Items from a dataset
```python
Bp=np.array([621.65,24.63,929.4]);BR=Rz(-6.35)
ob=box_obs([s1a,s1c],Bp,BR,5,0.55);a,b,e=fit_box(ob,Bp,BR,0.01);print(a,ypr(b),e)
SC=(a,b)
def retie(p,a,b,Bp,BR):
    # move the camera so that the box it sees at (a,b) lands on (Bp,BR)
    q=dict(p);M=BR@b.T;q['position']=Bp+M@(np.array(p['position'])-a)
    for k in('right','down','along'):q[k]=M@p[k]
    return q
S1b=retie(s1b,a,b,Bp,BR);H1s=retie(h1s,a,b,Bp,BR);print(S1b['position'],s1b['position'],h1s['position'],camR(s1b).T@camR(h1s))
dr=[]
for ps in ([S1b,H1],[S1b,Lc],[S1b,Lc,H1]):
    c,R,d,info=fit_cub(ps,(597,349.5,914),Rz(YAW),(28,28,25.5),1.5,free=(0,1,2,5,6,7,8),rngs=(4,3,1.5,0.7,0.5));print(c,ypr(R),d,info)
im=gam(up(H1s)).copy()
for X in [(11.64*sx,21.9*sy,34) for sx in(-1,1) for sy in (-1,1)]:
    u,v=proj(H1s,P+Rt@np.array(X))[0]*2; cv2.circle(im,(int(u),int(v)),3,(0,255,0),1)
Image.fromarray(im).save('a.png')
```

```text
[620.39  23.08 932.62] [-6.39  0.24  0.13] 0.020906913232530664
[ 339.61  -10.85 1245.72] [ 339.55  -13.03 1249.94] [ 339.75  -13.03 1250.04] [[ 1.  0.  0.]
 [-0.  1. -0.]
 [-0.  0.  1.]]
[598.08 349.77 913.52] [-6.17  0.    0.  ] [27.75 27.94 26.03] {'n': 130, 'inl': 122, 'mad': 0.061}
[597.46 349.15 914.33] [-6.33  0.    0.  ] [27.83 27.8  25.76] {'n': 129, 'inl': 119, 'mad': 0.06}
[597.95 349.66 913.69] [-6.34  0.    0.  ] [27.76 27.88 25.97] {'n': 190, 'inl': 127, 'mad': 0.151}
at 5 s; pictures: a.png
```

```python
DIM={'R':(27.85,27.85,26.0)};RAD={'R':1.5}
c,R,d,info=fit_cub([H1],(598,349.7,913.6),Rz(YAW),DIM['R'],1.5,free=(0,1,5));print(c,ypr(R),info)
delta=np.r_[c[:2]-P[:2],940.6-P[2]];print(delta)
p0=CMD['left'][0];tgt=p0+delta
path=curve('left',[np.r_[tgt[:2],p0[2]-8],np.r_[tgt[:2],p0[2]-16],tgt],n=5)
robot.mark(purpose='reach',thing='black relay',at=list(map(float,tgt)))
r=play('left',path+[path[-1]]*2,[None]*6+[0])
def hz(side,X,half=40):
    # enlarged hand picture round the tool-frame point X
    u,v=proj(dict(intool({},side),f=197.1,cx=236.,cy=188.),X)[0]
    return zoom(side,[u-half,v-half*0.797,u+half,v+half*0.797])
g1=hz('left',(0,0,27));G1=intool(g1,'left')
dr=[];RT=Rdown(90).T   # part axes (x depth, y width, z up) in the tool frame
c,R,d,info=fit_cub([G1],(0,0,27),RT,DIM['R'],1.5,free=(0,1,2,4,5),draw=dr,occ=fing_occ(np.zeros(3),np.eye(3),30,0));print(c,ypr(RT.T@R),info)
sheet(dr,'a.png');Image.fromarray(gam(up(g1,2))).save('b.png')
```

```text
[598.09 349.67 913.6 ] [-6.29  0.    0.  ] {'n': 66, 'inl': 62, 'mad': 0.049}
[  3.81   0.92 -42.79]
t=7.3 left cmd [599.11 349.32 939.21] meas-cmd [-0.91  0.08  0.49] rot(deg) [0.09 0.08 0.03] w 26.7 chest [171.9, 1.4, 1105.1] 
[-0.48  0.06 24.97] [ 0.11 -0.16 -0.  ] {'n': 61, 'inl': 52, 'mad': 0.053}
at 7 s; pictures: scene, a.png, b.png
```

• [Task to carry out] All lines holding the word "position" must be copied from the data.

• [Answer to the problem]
    q=dict(p);M=BR@b.T;q['position']=Bp+M@(np.array(p['position'])-a)
S1b=retie(s1b,a,b,Bp,BR);H1s=retie(h1s,a,b,Bp,BR);print(S1b['position'],s1b['position'],h1s['position'],camR(s1b).T@camR(h1s))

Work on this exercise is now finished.